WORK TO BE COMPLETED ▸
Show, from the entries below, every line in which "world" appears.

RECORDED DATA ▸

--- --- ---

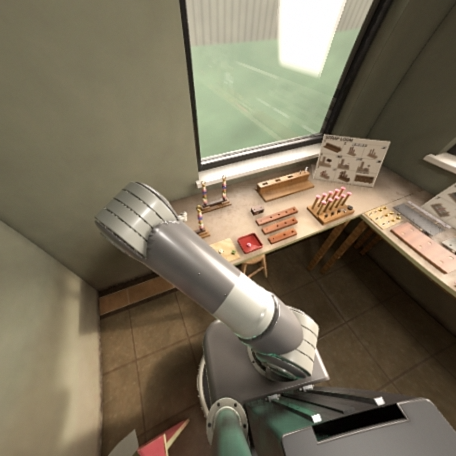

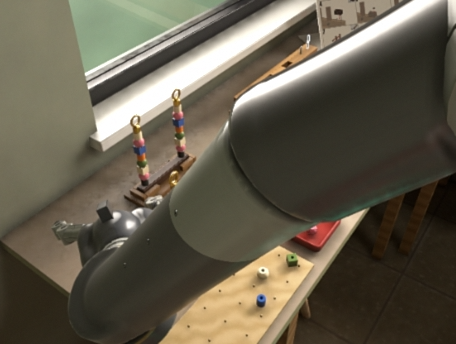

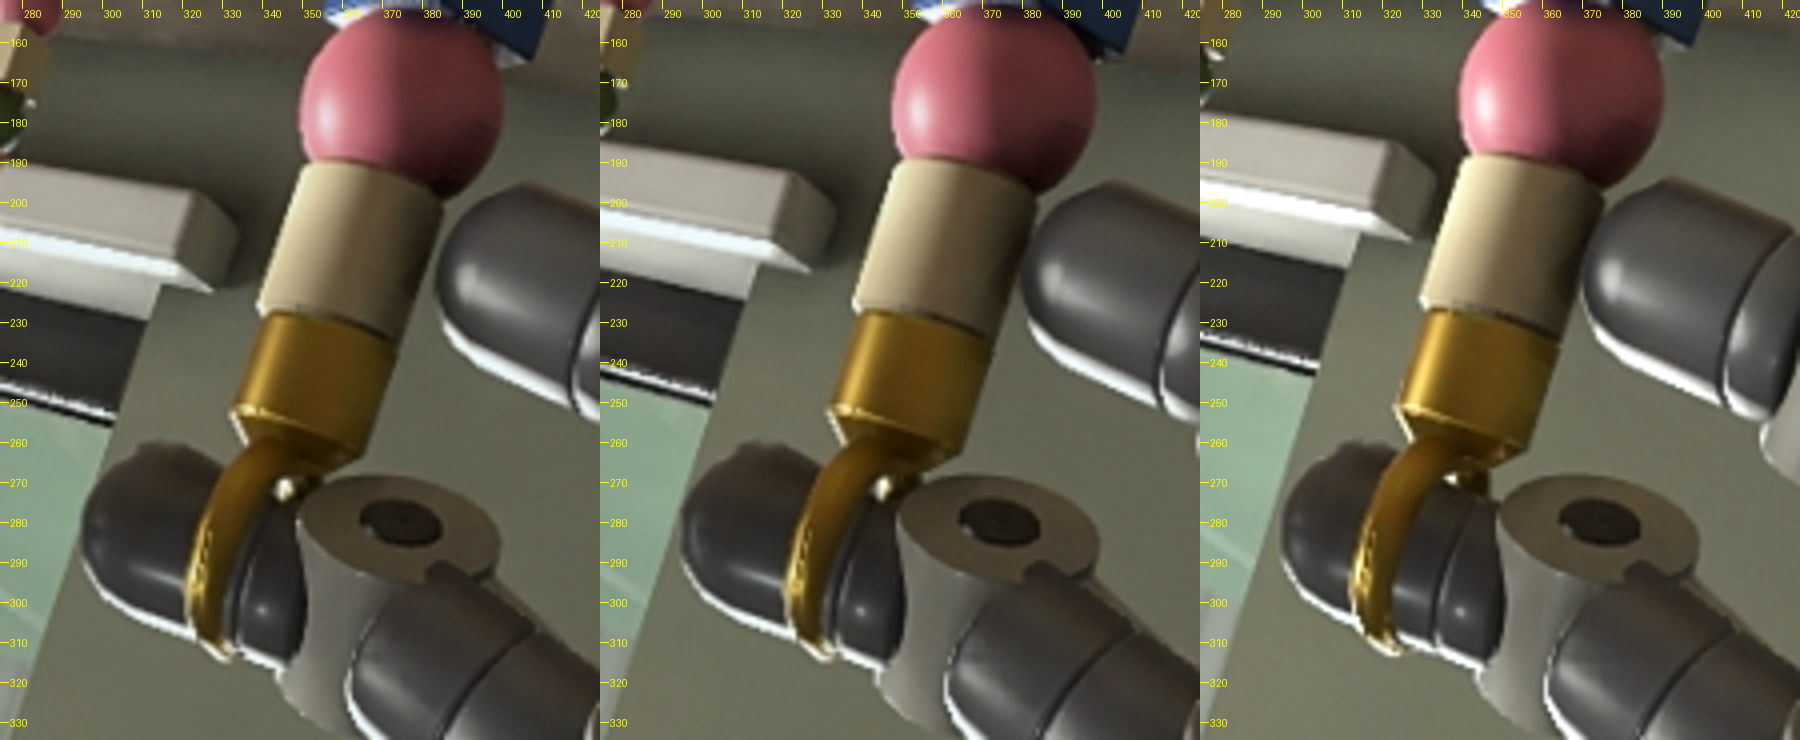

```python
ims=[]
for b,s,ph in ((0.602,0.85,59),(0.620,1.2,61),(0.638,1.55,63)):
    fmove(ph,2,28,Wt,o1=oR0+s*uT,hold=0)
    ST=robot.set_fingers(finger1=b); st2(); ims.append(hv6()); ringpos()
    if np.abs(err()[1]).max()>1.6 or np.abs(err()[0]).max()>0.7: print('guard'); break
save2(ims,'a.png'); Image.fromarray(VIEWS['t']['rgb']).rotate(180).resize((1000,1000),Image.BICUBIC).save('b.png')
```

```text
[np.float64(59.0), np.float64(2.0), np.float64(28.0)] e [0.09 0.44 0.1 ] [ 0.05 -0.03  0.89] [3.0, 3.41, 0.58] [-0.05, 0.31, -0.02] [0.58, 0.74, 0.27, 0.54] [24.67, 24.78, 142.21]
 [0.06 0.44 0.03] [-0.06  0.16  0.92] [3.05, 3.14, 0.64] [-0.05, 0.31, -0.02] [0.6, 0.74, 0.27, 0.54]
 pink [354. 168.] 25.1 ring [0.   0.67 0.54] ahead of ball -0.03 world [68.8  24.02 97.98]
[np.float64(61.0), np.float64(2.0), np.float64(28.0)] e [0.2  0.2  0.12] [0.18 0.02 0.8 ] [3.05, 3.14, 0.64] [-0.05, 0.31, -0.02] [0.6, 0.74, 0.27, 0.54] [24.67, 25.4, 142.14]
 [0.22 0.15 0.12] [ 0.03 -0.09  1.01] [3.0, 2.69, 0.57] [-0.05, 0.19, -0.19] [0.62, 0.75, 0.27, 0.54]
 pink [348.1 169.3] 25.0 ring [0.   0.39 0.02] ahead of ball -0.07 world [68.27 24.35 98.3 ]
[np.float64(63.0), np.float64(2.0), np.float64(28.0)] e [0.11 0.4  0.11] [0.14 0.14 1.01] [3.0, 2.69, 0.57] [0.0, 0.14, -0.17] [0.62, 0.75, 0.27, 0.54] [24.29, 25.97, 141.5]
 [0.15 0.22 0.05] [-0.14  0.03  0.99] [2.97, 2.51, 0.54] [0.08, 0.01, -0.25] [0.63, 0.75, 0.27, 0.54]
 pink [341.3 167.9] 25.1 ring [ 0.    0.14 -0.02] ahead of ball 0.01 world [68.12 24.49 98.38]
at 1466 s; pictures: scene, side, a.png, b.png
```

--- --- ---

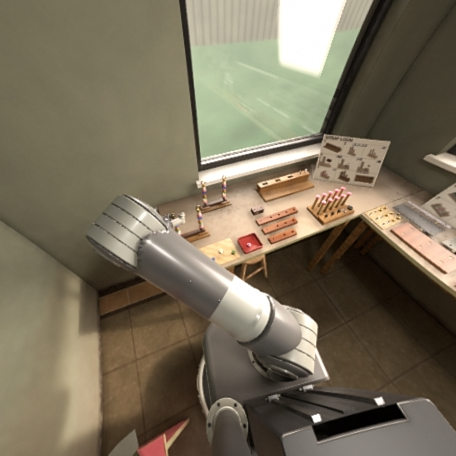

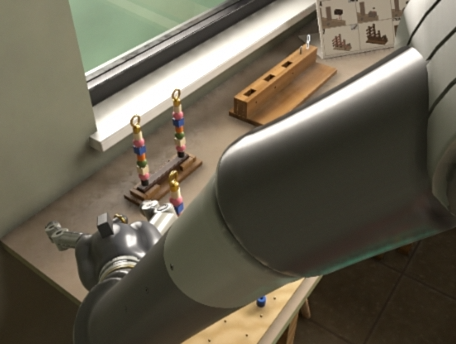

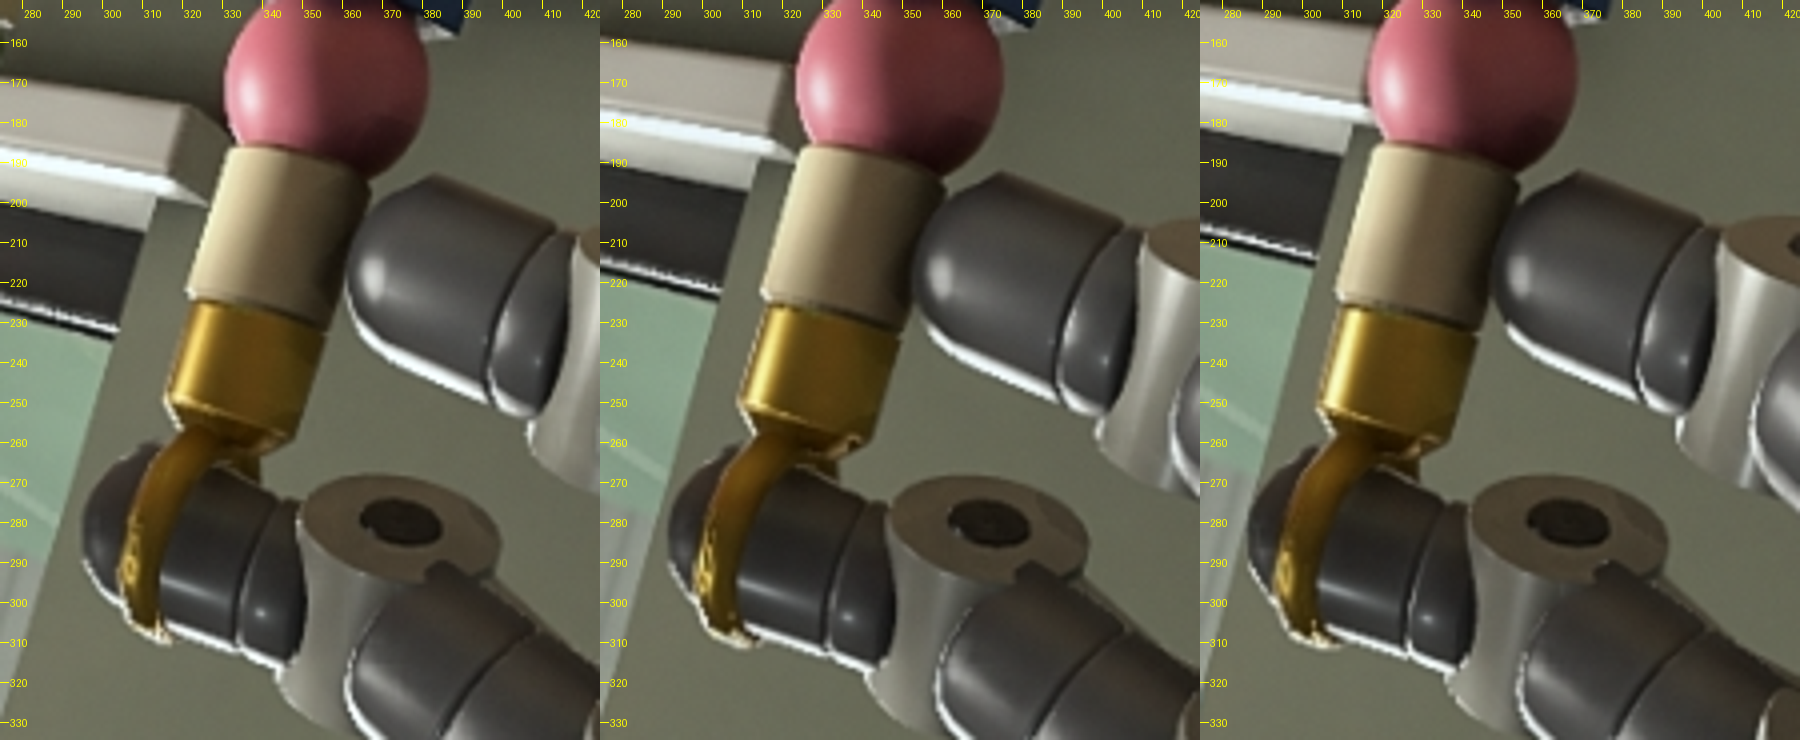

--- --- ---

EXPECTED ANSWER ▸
 pink [354. 168.] 25.1 ring [0.   0.67 0.54] ahead of ball -0.03 world [68.8  24.02 97.98]
 pink [348.1 169.3] 25.0 ring [0.   0.39 0.02] ahead of ball -0.07 world [68.27 24.35 98.3 ]
 pink [341.3 167.9] 25.1 ring [ 0.    0.14 -0.02] ahead of ball 0.01 world [68.12 24.49 98.38]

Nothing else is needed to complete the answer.